McClure, 59, recently joined the Red Sox organization as a special assignment scout/instructor.  He spent the last six seasons as the pitching coach for the Kansas City Royals after being named to that position on October 12, 2005.  During his tenure as Kansas City’s pitching coach, he worked with 2009 American League Cy Young Award Winner Zack Greinke and his 2011 staff’s 4.44 ERA was the best single-season mark for the club since 1994.  Prior to joining the Royals, he served as a minor league pitching coach in the Colorado Rockies system for seven seasons, including three years with Single-A Salem from 1999-2001 and four seasons with Triple-A Colorado Springs from 2002-05.  McClure began his coaching career with the Florida Marlins in 1994 as a coach on the Major League staff and also served as a scout with the Marlins in 1996.  A left-handed pitcher, he played 19 Major League seasons with the Royals (1975-76), Brewers (1977-86), Expos (1986-88), Mets (1988), Angels (1989-91), Cardinals (1991-92) and Marlins (1993), compiling a 68-57 record with 52 saves and a 3.81 ERA (490 ER/1,158.2 IP) in 698 career games (73 starts).

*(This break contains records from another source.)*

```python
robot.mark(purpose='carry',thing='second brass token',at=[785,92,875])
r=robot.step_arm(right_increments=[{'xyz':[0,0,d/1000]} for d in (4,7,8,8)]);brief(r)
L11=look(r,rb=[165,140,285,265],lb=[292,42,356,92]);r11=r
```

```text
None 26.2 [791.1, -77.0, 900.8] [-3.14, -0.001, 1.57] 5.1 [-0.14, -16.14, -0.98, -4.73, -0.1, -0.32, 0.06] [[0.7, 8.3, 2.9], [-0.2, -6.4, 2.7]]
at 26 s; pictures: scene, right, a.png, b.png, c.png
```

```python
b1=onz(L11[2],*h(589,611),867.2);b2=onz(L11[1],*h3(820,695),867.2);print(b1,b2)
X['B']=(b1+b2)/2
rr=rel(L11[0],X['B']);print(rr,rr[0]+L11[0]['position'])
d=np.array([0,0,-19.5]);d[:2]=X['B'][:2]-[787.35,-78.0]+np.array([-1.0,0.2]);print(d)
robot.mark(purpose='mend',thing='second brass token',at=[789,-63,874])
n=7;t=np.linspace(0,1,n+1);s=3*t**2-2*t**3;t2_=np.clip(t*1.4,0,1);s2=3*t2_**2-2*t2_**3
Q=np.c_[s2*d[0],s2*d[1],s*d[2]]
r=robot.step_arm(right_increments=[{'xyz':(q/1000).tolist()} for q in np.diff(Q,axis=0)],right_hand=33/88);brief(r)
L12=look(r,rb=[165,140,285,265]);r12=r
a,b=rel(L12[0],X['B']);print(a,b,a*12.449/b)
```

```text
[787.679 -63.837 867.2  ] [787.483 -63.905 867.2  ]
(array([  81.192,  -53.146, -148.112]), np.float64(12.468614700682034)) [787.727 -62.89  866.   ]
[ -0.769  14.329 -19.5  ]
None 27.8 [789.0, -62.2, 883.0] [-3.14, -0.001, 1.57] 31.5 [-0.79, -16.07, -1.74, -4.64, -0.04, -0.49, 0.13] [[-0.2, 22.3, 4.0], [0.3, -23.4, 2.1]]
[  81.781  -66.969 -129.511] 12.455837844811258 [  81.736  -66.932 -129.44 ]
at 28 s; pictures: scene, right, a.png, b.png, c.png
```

Ochoa, 39, was the hitting coach for Boston’s High-A Salem affiliate last season and his batters led the Carolina League in on-base percentage (.328), and finished third in average (.254) and slugging (.387).  He began his professional coaching career in 2009 as Boston’s staff assistant and served as a special assistant in the Red Sox Baseball Operations department in 2010.  Ochoa is a veteran of eight Major League seasons with the Mets (1995-97), Twins (1998), Brewers (1999, 2002), Reds (2000-01), Rockies (2001) and Angels (2002).  An outfielder, he hit .279 (597-for-2,143) with 131 doubles, 19 triples, 46 home runs, 261 RBI, 320 runs, 203 walks and 56 stolen bases over 807 career games.  Ochoa played under Valentine for parts of two seasons with the Mets in 1996-97.

The 59-year-old Royster has been involved in professional baseball for over 40 years.  He most recently managed the Lotte Giants of the Korea Baseball Organization from 2008-10, becoming the league’s first foreign manager.  He led the Giants to the playoffs in each of his three seasons at the helm.  Royster previously served on Major League coaching staffs as third base coach for the Rockies in their inaugural 1993 campaign and as the Brewers bench coach from 2000 until taking over as interim manager from April 18, 2002 through the end of that season.  His minor league managerial experience includes stints in the Dodgers (1989-92, 2005-06) and Padres (1995-98) systems, including five seasons at the Triple-A level.  Additionally, he was Montreal’s minor league base running/infield coordinator in 1999 and the Dodgers minor league infield coordinator from 2003-04.  Royster signed with the Dodgers as an amateur free agent in 1970, two years after Valentine began his minor league career with Los Angeles.  He played parts of 16 seasons in the Majors with the Dodgers (1973-75), Braves (1976-84, 1988), Padres (1985-86), White Sox (1987) and Yankees (1987).  Primarily a second and third baseman, he batted .249 (1,049-for-4,208) with 165 doubles, 33 triples, 40 home runs and 352 RBI in 1,428 career Big League games.